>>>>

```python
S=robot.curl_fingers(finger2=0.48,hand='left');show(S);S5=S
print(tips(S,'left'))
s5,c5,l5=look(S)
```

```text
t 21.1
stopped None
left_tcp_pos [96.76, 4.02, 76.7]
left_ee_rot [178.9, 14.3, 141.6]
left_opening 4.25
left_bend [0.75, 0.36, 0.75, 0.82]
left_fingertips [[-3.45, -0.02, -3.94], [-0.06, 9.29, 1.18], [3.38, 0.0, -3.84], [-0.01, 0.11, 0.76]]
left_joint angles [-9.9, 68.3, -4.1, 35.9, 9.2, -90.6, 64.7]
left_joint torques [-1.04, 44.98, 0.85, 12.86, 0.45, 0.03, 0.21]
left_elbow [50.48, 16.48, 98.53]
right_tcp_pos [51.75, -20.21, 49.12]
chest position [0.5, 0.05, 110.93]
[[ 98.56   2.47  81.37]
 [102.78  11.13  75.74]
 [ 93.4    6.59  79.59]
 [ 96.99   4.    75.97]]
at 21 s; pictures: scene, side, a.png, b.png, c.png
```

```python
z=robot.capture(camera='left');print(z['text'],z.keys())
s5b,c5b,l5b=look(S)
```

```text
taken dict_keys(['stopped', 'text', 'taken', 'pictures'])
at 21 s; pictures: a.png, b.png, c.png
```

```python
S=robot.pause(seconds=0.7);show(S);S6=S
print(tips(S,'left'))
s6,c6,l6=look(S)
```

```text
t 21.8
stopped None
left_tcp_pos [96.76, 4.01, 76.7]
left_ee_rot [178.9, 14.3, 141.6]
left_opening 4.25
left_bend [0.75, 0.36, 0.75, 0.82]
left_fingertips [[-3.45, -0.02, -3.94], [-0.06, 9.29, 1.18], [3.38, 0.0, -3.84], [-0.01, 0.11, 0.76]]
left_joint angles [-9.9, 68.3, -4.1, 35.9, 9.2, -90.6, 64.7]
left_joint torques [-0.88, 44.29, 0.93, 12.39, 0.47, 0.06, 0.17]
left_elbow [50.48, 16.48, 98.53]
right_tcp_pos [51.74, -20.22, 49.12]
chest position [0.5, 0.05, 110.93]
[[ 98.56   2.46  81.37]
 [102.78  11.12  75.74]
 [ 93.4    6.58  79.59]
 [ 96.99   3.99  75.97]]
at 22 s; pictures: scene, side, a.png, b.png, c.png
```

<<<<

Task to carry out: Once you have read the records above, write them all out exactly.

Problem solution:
```python
S=robot.curl_fingers(finger2=0.48,hand='left');show(S);S5=S
print(tips(S,'left'))
s5,c5,l5=look(S)
```

```text
t 21.1
stopped None
left_tcp_pos [96.76, 4.02, 76.7]
left_ee_rot [178.9, 14.3, 141.6]
left_opening 4.25
left_bend [0.75, 0.36, 0.75, 0.82]
left_fingertips [[-3.45, -0.02, -3.94], [-0.06, 9.29, 1.18], [3.38, 0.0, -3.84], [-0.01, 0.11, 0.76]]
left_joint angles [-9.9, 68.3, -4.1, 35.9, 9.2, -90.6, 64.7]
left_joint torques [-1.04, 44.98, 0.85, 12.86, 0.45, 0.03, 0.21]
left_elbow [50.48, 16.48, 98.53]
right_tcp_pos [51.75, -20.21, 49.12]
chest position [0.5, 0.05, 110.93]
[[ 98.56   2.47  81.37]
 [102.78  11.13  75.74]
 [ 93.4    6.59  79.59]
 [ 96.99   4.    75.97]]
at 21 s; pictures: scene, side, a.png, b.png, c.png
```

```python
z=robot.capture(camera='left');print(z['text'],z.keys())
s5b,c5b,l5b=look(S)
```

```text
taken dict_keys(['stopped', 'text', 'taken', 'pictures'])
at 21 s; pictures: a.png, b.png, c.png
```

```python
S=robot.pause(seconds=0.7);show(S);S6=S
print(tips(S,'left'))
s6,c6,l6=look(S)
```

```text
t 21.8
stopped None
left_tcp_pos [96.76, 4.01, 76.7]
left_ee_rot [178.9, 14.3, 141.6]
left_opening 4.25
left_bend [0.75, 0.36, 0.75, 0.82]
left_fingertips [[-3.45, -0.02, -3.94], [-0.06, 9.29, 1.18], [3.38, 0.0, -3.84], [-0.01, 0.11, 0.76]]
left_joint angles [-9.9, 68.3, -4.1, 35.9, 9.2, -90.6, 64.7]
left_joint torques [-0.88, 44.29, 0.93, 12.39, 0.47, 0.06, 0.17]
left_elbow [50.48, 16.48, 98.53]
right_tcp_pos [51.74, -20.22, 49.12]
chest position [0.5, 0.05, 110.93]
[[ 98.56   2.46  81.37]
 [102.78  11.12  75.74]
 [ 93.4    6.58  79.59]
 [ 96.99   3.99  75.97]]
at 22 s; pictures: scene, side, a.png, b.png, c.png
```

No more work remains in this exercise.